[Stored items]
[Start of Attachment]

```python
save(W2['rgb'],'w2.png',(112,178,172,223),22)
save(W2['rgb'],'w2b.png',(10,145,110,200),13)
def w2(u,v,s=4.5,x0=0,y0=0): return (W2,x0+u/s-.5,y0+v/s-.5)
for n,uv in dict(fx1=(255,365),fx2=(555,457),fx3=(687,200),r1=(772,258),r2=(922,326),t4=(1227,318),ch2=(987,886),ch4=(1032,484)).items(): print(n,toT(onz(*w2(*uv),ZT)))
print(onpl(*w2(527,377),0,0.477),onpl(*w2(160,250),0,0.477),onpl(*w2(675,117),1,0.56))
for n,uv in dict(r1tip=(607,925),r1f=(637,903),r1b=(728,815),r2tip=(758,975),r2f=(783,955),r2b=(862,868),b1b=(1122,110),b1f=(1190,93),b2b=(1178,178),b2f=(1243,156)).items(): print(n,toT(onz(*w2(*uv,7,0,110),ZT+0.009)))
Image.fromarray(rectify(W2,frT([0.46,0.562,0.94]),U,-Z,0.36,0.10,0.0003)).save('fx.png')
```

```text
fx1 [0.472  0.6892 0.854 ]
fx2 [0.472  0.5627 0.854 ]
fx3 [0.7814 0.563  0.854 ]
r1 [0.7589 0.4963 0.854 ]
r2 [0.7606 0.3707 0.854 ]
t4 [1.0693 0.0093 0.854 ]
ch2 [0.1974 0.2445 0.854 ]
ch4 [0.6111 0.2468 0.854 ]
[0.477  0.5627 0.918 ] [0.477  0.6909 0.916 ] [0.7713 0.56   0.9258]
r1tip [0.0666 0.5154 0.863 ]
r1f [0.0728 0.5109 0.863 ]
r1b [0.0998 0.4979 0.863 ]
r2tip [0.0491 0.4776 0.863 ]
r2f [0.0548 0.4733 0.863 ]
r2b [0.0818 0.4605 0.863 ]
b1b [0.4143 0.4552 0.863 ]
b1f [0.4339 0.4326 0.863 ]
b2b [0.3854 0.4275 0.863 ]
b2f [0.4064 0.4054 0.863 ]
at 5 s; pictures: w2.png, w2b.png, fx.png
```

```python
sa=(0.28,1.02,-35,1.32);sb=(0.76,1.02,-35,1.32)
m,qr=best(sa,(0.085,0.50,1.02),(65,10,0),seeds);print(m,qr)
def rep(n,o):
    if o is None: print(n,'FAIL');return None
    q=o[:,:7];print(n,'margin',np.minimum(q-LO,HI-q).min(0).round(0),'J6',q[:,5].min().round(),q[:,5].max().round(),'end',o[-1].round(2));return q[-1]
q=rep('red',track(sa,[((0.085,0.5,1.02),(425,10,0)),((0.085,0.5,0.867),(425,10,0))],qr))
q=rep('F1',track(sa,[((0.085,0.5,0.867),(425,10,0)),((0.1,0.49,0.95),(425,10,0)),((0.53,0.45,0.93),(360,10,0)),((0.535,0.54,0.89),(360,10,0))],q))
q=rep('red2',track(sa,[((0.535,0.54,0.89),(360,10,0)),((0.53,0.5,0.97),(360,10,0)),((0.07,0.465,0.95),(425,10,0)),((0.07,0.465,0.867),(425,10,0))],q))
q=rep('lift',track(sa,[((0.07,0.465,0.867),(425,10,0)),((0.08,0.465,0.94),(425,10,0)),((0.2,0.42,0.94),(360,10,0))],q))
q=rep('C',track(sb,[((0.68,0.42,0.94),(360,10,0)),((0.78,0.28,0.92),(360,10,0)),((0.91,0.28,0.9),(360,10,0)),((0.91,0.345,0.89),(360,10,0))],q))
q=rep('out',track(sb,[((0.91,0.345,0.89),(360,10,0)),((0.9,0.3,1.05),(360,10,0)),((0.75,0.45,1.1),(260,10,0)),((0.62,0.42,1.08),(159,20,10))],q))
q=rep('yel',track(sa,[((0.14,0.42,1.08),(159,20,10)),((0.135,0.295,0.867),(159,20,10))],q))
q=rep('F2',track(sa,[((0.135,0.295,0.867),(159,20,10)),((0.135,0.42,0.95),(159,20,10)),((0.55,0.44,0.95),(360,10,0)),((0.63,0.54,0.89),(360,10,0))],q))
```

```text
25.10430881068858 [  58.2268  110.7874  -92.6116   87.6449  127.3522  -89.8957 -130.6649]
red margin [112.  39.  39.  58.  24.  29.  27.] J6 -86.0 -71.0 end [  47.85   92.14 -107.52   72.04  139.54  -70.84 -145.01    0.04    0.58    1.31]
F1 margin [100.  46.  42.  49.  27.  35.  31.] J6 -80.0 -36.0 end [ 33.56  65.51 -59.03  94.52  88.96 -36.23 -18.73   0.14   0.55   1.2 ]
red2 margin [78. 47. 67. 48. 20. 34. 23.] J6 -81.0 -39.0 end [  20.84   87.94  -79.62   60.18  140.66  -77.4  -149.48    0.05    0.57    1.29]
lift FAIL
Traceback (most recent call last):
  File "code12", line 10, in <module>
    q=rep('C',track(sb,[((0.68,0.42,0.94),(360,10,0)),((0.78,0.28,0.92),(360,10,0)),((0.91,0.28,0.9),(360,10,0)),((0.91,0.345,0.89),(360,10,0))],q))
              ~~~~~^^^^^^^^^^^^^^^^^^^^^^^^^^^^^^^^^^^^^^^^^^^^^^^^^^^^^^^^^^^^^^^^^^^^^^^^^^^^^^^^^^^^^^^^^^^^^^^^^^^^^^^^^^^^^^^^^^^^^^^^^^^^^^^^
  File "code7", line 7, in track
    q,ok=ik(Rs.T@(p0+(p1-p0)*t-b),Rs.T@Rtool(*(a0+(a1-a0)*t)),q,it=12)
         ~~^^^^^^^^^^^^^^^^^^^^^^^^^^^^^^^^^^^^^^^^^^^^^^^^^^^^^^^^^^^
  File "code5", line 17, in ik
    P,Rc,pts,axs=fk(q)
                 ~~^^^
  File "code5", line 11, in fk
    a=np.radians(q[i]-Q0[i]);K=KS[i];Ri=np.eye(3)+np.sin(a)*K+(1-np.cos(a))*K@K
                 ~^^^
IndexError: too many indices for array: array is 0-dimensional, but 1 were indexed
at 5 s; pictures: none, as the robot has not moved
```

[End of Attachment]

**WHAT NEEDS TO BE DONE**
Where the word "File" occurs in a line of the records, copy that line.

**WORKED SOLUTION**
  File "code12", line 10, in <module>
  File "code7", line 7, in track
  File "code5", line 17, in ik
  File "code5", line 11, in fk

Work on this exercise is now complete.